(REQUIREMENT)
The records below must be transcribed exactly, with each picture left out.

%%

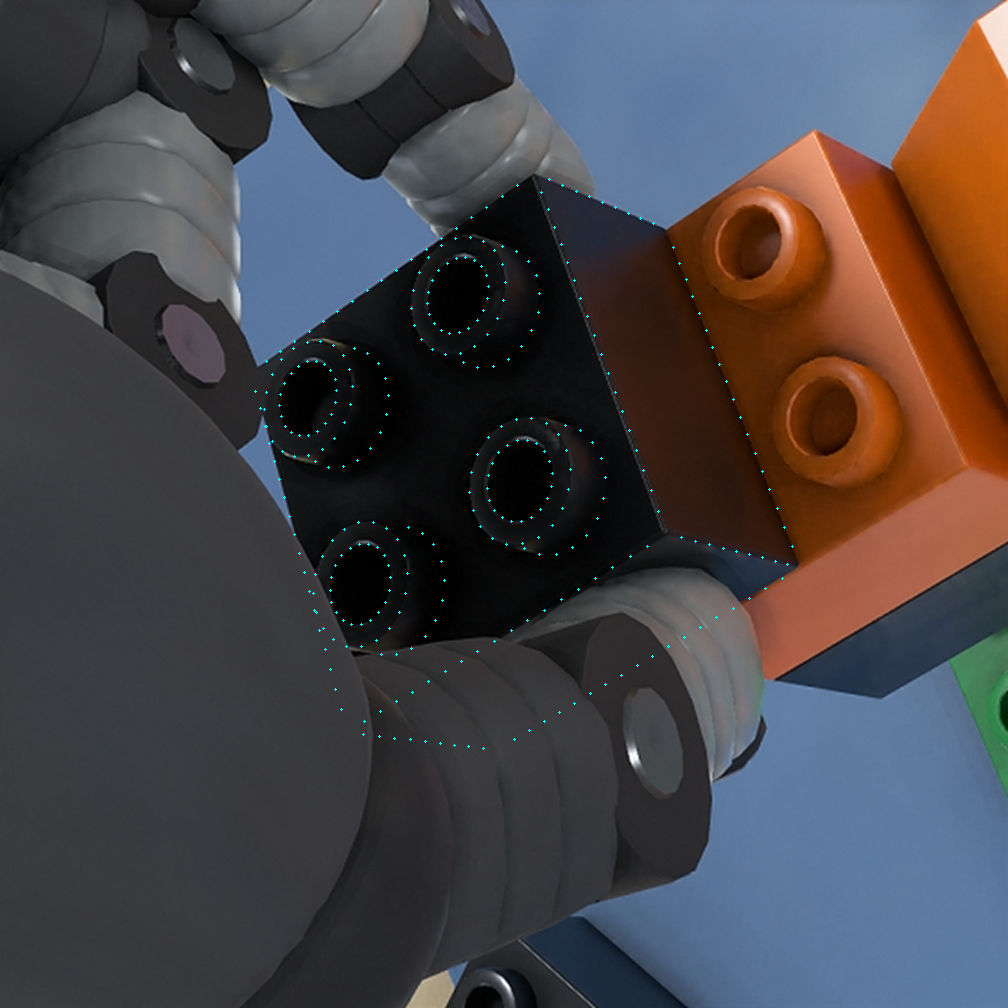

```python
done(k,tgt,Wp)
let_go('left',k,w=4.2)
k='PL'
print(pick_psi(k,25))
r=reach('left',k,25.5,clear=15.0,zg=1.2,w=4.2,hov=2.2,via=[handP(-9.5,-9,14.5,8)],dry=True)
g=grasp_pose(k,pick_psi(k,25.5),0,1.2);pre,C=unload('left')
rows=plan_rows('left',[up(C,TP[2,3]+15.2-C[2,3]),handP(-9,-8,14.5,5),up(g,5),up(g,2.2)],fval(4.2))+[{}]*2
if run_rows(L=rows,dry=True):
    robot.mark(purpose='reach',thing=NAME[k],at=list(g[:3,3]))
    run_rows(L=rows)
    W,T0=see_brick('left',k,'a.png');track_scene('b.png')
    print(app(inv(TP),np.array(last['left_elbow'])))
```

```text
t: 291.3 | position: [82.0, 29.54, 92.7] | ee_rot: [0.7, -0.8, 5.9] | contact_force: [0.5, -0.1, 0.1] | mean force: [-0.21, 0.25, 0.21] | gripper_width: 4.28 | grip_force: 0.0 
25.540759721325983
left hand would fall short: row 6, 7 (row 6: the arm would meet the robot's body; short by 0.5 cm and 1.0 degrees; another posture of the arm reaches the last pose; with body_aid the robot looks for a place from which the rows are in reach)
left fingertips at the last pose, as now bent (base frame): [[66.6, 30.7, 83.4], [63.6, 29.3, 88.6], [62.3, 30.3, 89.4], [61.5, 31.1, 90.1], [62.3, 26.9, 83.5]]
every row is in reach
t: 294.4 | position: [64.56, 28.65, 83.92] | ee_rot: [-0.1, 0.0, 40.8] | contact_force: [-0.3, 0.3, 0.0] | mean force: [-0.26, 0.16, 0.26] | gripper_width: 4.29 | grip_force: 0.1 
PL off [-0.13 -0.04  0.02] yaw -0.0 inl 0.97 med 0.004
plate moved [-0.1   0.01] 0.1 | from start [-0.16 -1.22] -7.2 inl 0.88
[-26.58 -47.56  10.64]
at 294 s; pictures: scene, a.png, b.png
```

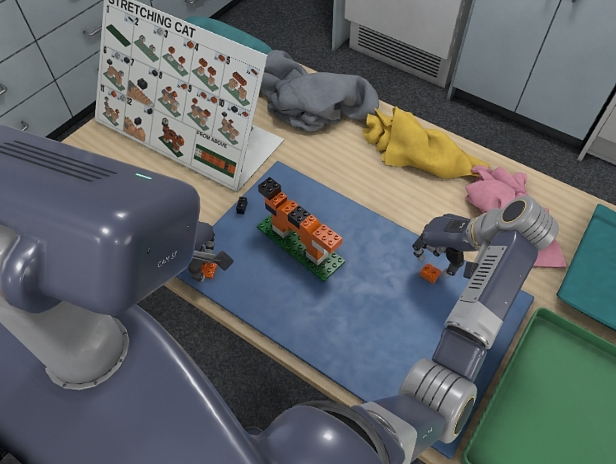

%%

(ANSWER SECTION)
```python
done(k,tgt,Wp)
let_go('left',k,w=4.2)
k='PL'
print(pick_psi(k,25))
r=reach('left',k,25.5,clear=15.0,zg=1.2,w=4.2,hov=2.2,via=[handP(-9.5,-9,14.5,8)],dry=True)
g=grasp_pose(k,pick_psi(k,25.5),0,1.2);pre,C=unload('left')
rows=plan_rows('left',[up(C,TP[2,3]+15.2-C[2,3]),handP(-9,-8,14.5,5),up(g,5),up(g,2.2)],fval(4.2))+[{}]*2
if run_rows(L=rows,dry=True):
    robot.mark(purpose='reach',thing=NAME[k],at=list(g[:3,3]))
    run_rows(L=rows)
    W,T0=see_brick('left',k,'a.png');track_scene('b.png')
    print(app(inv(TP),np.array(last['left_elbow'])))
```

```text
t: 291.3 | position: [82.0, 29.54, 92.7] | ee_rot: [0.7, -0.8, 5.9] | contact_force: [0.5, -0.1, 0.1] | mean force: [-0.21, 0.25, 0.21] | gripper_width: 4.28 | grip_force: 0.0 
25.540759721325983
left hand would fall short: row 6, 7 (row 6: the arm would meet the robot's body; short by 0.5 cm and 1.0 degrees; another posture of the arm reaches the last pose; with body_aid the robot looks for a place from which the rows are in reach)
left fingertips at the last pose, as now bent (base frame): [[66.6, 30.7, 83.4], [63.6, 29.3, 88.6], [62.3, 30.3, 89.4], [61.5, 31.1, 90.1], [62.3, 26.9, 83.5]]
every row is in reach
t: 294.4 | position: [64.56, 28.65, 83.92] | ee_rot: [-0.1, 0.0, 40.8] | contact_force: [-0.3, 0.3, 0.0] | mean force: [-0.26, 0.16, 0.26] | gripper_width: 4.29 | grip_force: 0.1 
PL off [-0.13 -0.04  0.02] yaw -0.0 inl 0.97 med 0.004
plate moved [-0.1   0.01] 0.1 | from start [-0.16 -1.22] -7.2 inl 0.88
[-26.58 -47.56  10.64]
at 294 s; pictures: scene, a.png, b.png
```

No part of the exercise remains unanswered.